Linchpin pt5
What, then, are we to conclude from all of this? As children of God we have been adopted into his family (v. 15). We are co-heirs with Christ (v. 17). We have received the Spirit as the guarantee of final redemption (v. 23). Our prayers are taken up by the Spirit and laid before God (v. 26). Though sinners by nature, through faith we have been acquitted of all wrong (v. 30). Our future glorification is so certain that God speaks of it as already having taken place (v. 30). Certainly if God is for us, “what does it matter who may be against us”
A God who sacrificed his own Son on our behalf will certainly not withhold that which by comparison is merely trivial. The immeasurable greatness of God’s love is seen in the infinite nature of his sacrifice on our behalf. God is by nature a giving God
So it must be a question: “Will Christ? No! For he is the One who died for us” (TLB). If he is for us, he certainly will not condemn us. Far from condemning us, he is right now at the right hand of God interceding on our behalf. Not only does the Spirit intercede for us (8:26) but the glorified Christ as well.

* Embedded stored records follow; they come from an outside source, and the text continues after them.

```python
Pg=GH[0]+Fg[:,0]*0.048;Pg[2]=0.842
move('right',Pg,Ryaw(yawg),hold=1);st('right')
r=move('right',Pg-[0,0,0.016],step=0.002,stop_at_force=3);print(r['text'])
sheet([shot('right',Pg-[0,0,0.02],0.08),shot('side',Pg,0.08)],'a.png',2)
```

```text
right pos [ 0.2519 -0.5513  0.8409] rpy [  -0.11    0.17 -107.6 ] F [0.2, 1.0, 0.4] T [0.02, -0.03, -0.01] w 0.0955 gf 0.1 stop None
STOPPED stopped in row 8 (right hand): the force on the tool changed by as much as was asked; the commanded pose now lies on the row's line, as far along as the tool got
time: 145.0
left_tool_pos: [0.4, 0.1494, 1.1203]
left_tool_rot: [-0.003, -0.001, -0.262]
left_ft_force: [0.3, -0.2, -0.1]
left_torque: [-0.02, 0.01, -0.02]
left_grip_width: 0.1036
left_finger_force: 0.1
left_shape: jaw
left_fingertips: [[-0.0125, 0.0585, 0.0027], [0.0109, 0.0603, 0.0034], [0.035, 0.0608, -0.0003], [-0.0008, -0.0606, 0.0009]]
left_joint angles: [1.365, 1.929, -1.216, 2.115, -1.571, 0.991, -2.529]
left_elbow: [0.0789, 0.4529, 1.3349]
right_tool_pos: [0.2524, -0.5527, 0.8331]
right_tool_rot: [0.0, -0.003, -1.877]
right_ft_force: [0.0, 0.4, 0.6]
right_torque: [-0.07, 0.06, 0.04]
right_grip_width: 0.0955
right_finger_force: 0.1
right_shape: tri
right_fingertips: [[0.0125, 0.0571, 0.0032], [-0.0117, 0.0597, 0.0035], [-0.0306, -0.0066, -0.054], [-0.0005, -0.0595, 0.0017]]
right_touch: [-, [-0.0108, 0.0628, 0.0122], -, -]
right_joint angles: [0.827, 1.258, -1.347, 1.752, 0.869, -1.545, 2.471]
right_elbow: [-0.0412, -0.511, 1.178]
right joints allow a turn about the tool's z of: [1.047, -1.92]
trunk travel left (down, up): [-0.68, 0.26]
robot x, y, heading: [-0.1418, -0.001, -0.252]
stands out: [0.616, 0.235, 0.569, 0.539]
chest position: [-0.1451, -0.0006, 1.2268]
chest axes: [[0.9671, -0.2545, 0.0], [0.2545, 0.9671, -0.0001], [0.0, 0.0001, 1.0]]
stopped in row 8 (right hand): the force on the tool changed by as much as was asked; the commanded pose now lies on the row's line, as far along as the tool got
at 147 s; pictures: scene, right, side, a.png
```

Then follows a litany of disasters, none of which can effect a separation between Christ and the believer. Far from weakening the bonds of love, trouble and hardship strengthen them. Persecution drives the true believer to the arms of the one who knows from experience the full range of suffering. Famine and nakedness (perhaps a metaphor for destitution) are powerless to affect the love of Christ. Danger and the sword (possibly that of the executioner) lose their terror in view of the presence of the one in whom we find ultimate safety
Christians are not grim stoics who manage to muddle through somehow. They are victors who have found from experience that God is ever present in their trials and that the love of Christ will empower them to overcome all the obstacles of life.

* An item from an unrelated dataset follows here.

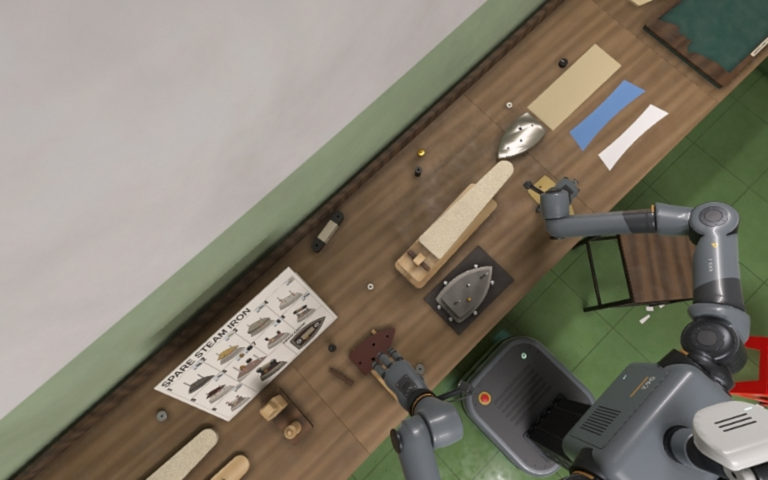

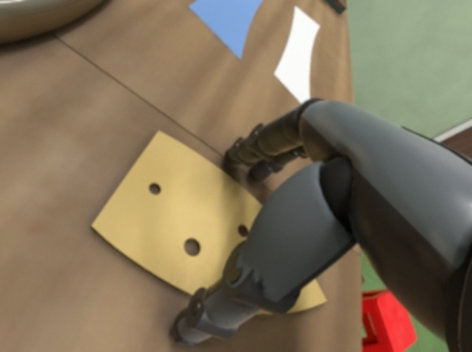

His list of ten terms moves from physical danger through the hierarchy of superhuman powers, those that now exist or ever will, powers from on high or from below, and culminates in the inclusive phrase “anything else in God’s whole world” (Phillips).213 There is absolutely nothing that can ever drive a wedge between the children of God and their Heavenly Father. It is true that life contains its full share of hardships (v. 18). But God is at work in all the circumstances of life to conform those whom he has chosen into the likeness of his dear Son.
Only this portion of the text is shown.